Trickless Bear (2025)
- Eunjung Son
- Oct 2
- 2 min read
Wood, steel, motor, synthetic fur, buttons, foam, cotton
The teddy that once danced for audiences is now hunched and breathing. Inside its body, a mechanism makes the back rise and fall with the rhythm of mechanical breath. At this scale, viewers circle nervously, wondering if there is someone inside.
Despite its size, its slouched position makes the bear appear vulnerable. To call something cute usually implies superiority—a power dynamic that in this case transforms into protectiveness rather than control. This rare inversion of power invites tenderness not only toward Teddy, but toward ourselves and each other. You may be prompted to hug the bear, but cannot. Perhaps, instead, you hug a fellow human.

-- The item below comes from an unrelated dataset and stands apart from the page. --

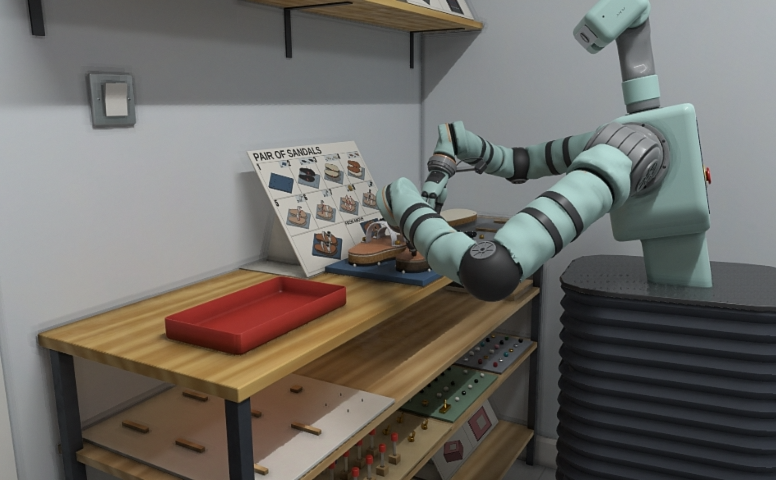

The bear sighs as though the ground might give way. It confesses that the stage is no longer fun. “Who am I dancing for, and for how much longer?” it wonders. Afraid it might drift into a deep sleep, I imagine preparing its favourites—salmon and honey. At once comic and melancholic, Trickless Bear stages fatigue as resistance, and rest as a radical act.

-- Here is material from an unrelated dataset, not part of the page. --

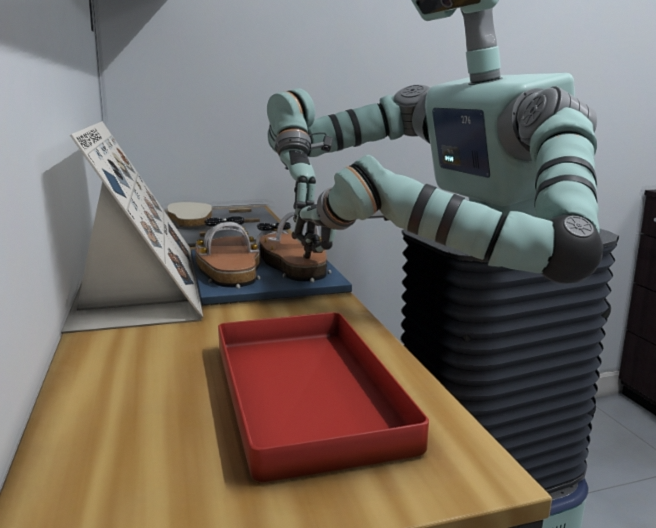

The work also sits within my ongoing interest in how machines might prompt human empathy. Alongside many others working with robotics, I use a technological body to ask what it means to be human: how we care, how we recognise vulnerability, how tenderness can be disarmed from power. But this approach also highlights a larger question. If technology can be used to invite care, why is it so often directed elsewhere—toward sex, killing, or the pursuit of immortality? The bear, in its breathing exhaustion, makes visible these choices. It is not technology itself that is the danger, but the human desires that direct it.